AI trade may be dead but long live AI, says John Hancock's Matt Miskin

Matt Miskin, co-chief investment strategist at John Hancock, discussed the declining appeal of the “AI trade” and the challenges faced by high-flying momentum stocks, emphasizing a market shift towards mid-cap and quality value stocks. He advocated for a fundamental investment approach focused on high return on equity companies, cautioning against reliance on momentum trading due to potential volatility and macroeconomic headwinds.

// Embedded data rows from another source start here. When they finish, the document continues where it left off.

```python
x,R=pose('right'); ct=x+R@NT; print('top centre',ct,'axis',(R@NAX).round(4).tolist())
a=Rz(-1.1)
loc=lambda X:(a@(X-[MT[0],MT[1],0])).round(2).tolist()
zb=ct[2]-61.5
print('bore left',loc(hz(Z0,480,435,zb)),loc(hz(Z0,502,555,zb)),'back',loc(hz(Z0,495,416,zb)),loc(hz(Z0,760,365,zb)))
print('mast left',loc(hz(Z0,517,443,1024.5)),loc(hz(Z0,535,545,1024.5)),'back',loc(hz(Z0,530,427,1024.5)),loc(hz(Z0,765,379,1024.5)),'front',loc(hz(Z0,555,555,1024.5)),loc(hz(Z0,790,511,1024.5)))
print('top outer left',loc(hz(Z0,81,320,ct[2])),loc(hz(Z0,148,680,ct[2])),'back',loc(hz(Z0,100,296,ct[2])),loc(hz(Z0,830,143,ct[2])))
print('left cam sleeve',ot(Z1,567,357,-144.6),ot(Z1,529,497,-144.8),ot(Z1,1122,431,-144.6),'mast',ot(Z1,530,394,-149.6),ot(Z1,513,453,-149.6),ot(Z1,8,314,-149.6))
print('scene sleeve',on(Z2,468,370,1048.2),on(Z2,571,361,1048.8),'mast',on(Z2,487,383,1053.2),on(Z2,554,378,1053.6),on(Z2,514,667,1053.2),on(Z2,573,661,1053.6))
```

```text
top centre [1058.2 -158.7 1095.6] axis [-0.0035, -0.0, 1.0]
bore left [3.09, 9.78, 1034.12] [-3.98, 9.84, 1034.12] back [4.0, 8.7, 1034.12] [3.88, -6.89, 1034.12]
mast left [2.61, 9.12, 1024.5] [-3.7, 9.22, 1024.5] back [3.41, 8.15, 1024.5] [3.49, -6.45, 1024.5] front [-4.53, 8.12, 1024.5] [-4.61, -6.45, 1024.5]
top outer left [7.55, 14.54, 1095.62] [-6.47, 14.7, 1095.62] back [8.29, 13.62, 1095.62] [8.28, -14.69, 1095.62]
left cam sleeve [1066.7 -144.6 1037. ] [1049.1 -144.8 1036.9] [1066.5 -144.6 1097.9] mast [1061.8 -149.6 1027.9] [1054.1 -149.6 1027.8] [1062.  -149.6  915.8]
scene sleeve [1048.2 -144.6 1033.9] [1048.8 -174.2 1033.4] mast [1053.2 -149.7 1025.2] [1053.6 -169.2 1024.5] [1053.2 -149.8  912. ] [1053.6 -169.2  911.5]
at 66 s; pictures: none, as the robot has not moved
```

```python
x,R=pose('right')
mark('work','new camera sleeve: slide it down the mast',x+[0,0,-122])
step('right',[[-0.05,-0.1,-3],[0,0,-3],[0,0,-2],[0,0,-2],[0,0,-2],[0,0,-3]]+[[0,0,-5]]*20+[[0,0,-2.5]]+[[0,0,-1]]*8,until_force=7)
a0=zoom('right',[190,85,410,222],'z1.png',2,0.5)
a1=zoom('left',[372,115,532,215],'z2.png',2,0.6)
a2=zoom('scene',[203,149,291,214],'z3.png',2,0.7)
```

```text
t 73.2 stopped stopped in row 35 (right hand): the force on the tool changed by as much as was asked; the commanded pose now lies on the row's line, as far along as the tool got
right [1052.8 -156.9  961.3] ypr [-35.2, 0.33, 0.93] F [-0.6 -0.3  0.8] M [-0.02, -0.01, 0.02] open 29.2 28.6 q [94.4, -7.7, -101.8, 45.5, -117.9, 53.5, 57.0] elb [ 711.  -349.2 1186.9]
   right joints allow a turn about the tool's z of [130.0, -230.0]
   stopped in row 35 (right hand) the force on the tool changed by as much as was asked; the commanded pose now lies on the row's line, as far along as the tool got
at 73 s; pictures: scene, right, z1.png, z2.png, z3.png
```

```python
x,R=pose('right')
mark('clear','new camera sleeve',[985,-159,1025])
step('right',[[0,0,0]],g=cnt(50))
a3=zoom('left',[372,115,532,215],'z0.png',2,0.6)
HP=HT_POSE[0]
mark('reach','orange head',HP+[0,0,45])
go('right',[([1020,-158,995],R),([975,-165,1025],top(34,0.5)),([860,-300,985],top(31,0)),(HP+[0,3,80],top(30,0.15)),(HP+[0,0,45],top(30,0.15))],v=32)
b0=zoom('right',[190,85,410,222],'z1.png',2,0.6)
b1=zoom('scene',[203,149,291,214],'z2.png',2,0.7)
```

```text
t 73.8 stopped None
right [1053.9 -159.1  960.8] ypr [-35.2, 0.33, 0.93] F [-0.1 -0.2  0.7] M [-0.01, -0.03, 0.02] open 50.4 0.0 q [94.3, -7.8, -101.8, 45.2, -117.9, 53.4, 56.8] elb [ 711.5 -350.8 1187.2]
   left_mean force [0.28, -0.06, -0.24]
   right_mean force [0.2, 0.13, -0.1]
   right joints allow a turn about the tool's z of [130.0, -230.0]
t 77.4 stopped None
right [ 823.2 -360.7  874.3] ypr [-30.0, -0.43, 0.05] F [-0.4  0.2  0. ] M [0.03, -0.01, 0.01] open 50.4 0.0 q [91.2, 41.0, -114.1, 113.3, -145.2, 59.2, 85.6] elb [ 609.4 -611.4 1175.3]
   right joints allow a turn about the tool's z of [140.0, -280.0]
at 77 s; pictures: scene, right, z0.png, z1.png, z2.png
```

In a recent discussion, Matt Miskin, co-chief investment strategist at John Hancock, shared insights on the current state of the stock market, particularly focusing on the challenges faced by high-flying momentum stocks. He noted that while the market has held up relatively well, there has been a noticeable decline in sentiment as time progresses. Miskin emphasized that the “AI trade” may be losing its appeal, suggesting a shift in market dynamics where the previously dominant stocks are struggling to reach new highs.

Miskin pointed out that the concentration of market power among a few heavyweight stocks, which accounted for 40% of the market, is becoming problematic. He highlighted the difficulties faced by the “Magnificent Seven” stocks, indicating a broader market rotation towards mid-cap and quality value stocks, particularly in sectors like healthcare, utilities, and industrials. He stressed the importance of seeking high return on equity (ROE) companies, as traditional dividend yields are at historic lows, making it essential to focus on quality stocks with reasonable valuations.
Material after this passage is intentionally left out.